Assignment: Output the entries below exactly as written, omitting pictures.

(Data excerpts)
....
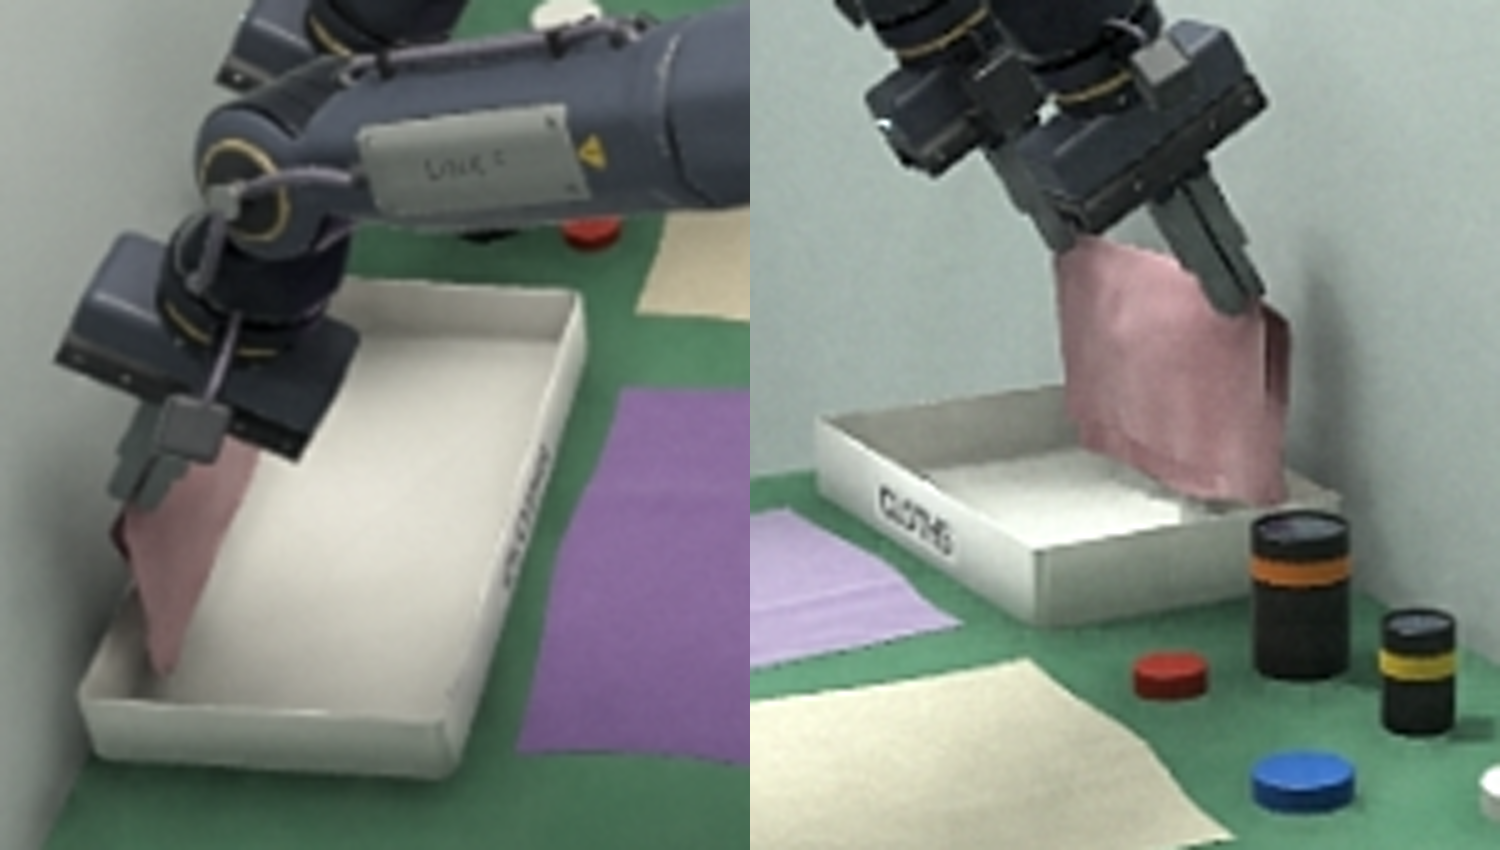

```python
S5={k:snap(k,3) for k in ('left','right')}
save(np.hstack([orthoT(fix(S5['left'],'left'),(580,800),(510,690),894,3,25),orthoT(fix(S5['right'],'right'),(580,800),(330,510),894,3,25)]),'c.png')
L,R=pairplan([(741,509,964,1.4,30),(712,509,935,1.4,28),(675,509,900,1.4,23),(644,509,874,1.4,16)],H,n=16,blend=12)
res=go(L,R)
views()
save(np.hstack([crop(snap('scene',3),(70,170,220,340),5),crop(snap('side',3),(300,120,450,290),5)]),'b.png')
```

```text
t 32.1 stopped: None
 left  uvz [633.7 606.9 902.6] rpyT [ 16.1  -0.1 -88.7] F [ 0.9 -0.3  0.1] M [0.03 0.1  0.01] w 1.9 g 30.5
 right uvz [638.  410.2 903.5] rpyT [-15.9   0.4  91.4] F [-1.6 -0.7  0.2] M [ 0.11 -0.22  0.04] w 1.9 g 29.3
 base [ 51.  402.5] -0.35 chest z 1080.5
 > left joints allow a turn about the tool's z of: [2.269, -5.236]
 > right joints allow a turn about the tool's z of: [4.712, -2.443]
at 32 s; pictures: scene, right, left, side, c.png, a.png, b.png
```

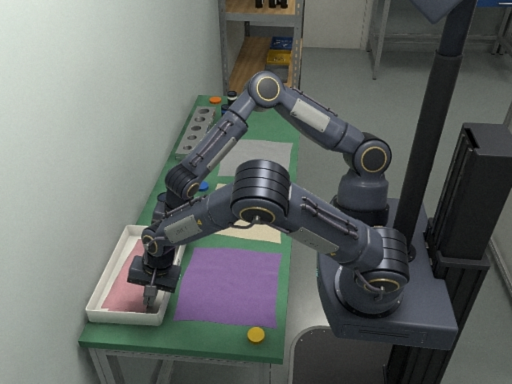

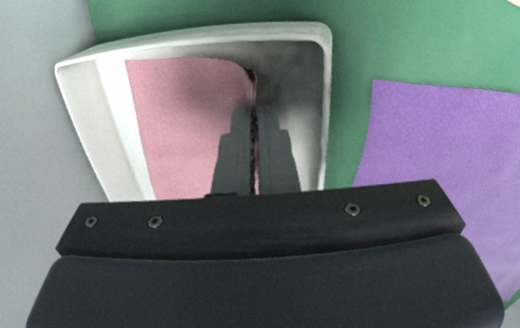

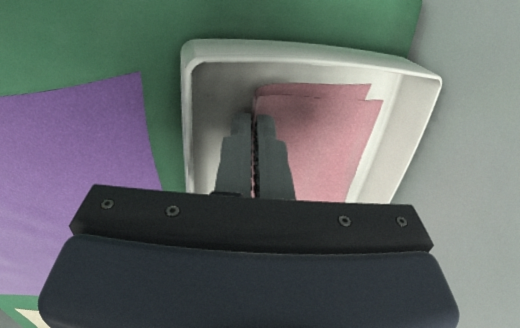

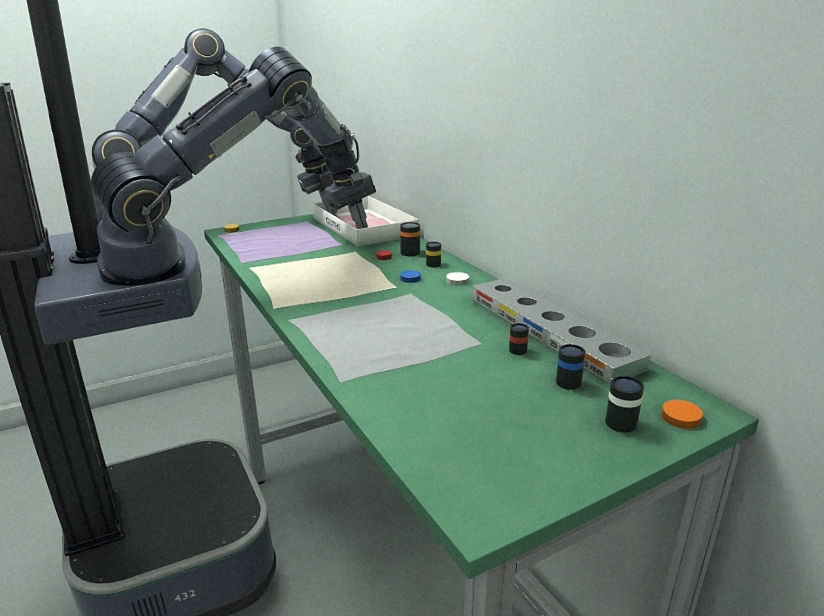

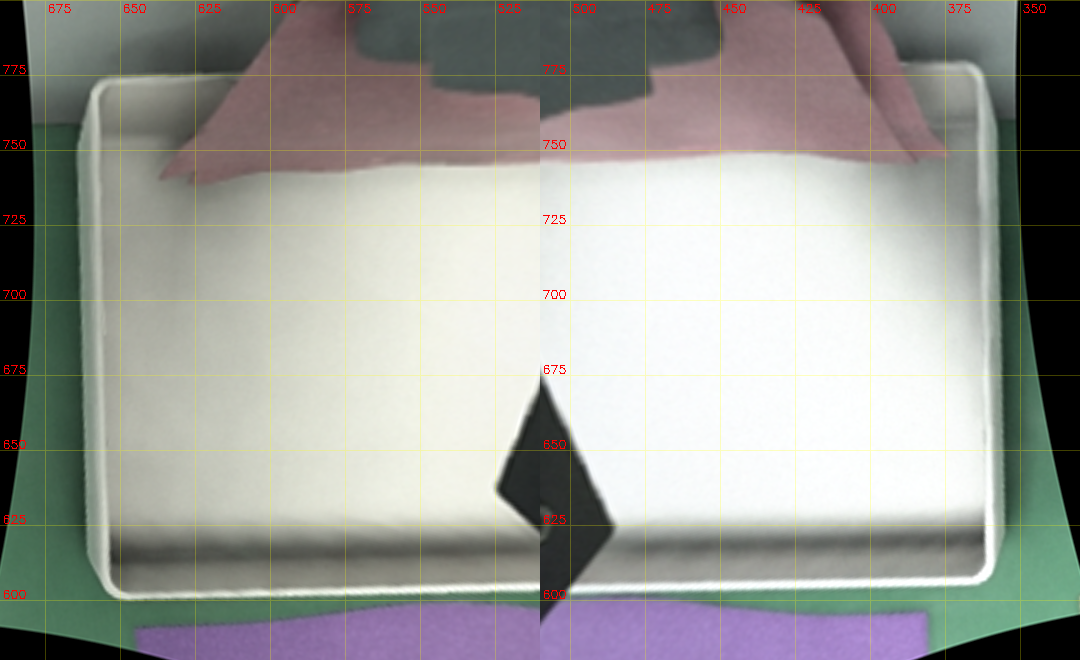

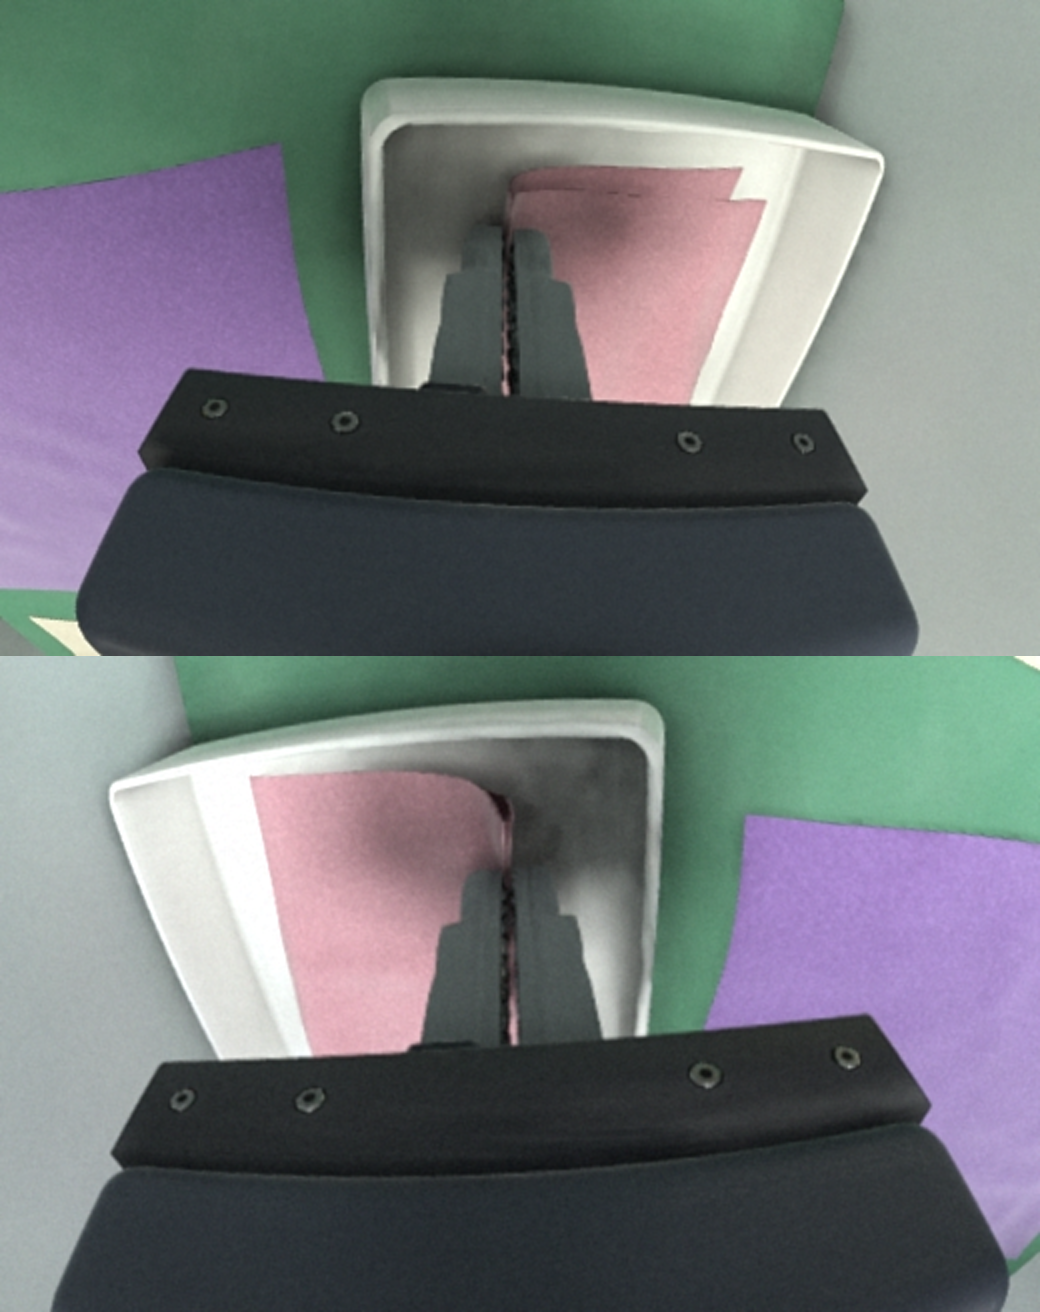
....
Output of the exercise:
```python
S5={k:snap(k,3) for k in ('left','right')}
save(np.hstack([orthoT(fix(S5['left'],'left'),(580,800),(510,690),894,3,25),orthoT(fix(S5['right'],'right'),(580,800),(330,510),894,3,25)]),'c.png')
L,R=pairplan([(741,509,964,1.4,30),(712,509,935,1.4,28),(675,509,900,1.4,23),(644,509,874,1.4,16)],H,n=16,blend=12)
res=go(L,R)
views()
save(np.hstack([crop(snap('scene',3),(70,170,220,340),5),crop(snap('side',3),(300,120,450,290),5)]),'b.png')
```

```text
t 32.1 stopped: None
 left  uvz [633.7 606.9 902.6] rpyT [ 16.1  -0.1 -88.7] F [ 0.9 -0.3  0.1] M [0.03 0.1  0.01] w 1.9 g 30.5
 right uvz [638.  410.2 903.5] rpyT [-15.9   0.4  91.4] F [-1.6 -0.7  0.2] M [ 0.11 -0.22  0.04] w 1.9 g 29.3
 base [ 51.  402.5] -0.35 chest z 1080.5
 > left joints allow a turn about the tool's z of: [2.269, -5.236]
 > right joints allow a turn about the tool's z of: [4.712, -2.443]
at 32 s; pictures: scene, right, left, side, c.png, a.png, b.png
```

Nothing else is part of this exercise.